South Africa is a case in point. We recently took stock of the landscape of consumer bodies in South Africa and a number of challenges became apparent. The key challenge is recruiting a panel that is truly representative, as small, grass-roots organisations often lack the capacity to take part in such initiatives. There is also a limited number of grass roots organisations that have relevant financial sector touch points. Additionally, consumer-bodies who would be well placed to get involved also often have limited capacity. This is borne out by our broader research in the SADC region, we we’ve seen that the landscape of consumer bodies in the region is very sparse, and capacity is an even greater challenge than in South Africa.
What does this mean for the scope to include the consumer voice more explicitly in financial sector regulation in the developing country context?
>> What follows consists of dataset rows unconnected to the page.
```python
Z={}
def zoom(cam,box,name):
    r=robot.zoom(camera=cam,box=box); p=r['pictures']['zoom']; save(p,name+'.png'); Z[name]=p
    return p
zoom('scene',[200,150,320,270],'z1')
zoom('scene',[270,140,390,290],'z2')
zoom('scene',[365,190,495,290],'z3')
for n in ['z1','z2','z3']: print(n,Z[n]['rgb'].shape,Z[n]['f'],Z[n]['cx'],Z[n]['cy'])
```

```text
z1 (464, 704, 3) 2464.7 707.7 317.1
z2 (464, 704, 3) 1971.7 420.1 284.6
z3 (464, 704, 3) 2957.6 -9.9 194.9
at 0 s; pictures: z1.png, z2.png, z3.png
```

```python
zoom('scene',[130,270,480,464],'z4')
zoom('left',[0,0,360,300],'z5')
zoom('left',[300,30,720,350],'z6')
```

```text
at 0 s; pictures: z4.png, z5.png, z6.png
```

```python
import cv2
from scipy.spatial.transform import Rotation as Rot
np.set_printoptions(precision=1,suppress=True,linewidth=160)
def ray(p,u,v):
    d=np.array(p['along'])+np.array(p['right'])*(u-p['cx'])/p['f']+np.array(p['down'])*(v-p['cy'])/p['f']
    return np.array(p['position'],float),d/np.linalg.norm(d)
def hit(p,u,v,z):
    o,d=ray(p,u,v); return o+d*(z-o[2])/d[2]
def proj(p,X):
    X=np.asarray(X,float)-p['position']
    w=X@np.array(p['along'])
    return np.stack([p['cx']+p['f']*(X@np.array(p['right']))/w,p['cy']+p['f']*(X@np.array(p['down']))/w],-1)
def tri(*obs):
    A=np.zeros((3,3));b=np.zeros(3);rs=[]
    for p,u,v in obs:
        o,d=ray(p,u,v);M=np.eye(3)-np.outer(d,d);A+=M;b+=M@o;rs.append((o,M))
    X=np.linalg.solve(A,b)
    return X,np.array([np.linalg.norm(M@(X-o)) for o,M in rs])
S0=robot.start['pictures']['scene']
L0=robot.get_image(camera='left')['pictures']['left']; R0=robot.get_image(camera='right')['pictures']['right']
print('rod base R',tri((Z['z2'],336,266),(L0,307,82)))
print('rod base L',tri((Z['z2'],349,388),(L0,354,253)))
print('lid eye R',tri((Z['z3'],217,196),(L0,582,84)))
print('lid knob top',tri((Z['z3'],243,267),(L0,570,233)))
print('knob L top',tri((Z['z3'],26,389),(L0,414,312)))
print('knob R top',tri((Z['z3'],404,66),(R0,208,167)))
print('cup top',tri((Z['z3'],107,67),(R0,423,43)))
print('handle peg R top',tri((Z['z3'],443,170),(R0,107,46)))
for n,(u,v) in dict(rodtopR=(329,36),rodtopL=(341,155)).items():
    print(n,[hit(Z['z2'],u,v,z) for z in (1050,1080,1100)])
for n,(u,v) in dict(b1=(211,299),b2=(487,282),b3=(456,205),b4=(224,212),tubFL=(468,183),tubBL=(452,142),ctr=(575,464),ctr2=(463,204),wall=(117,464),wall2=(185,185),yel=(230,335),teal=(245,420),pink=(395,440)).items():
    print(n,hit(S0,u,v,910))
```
It would seem that it is important to draw in a mix of representatives so that there is some financial expertise, but also broad representation, and then to leverage the panel engagement process to explicitly build financial sector regulatory know-how. In this way, a consultative consumer panel can itself become a vehicle for consumer body empowerment.
However, it is clear that there is “no one size fits all” approach; whatever method is chosen should be fit for purpose. It also cannot be considered in isolation, but should be part of a broader approach to finding ways of tapping consumer insights to inform financial regulation and policymaking.
The first step can be as simple as adopting an explicit consumer outcomes mindset within the financial sector regulatory authorities. For regulators in Sub-Saharan Africa, who are developing and entrenching their market conduct mandate, this is key. It will enable them to proactively consider the consumer angle and build trust among consumers.
Adopting an explicit consumer mindset will ultimately help regulators ensure that they are able to positively contribute to the core purpose of financial regulation: consumer protection.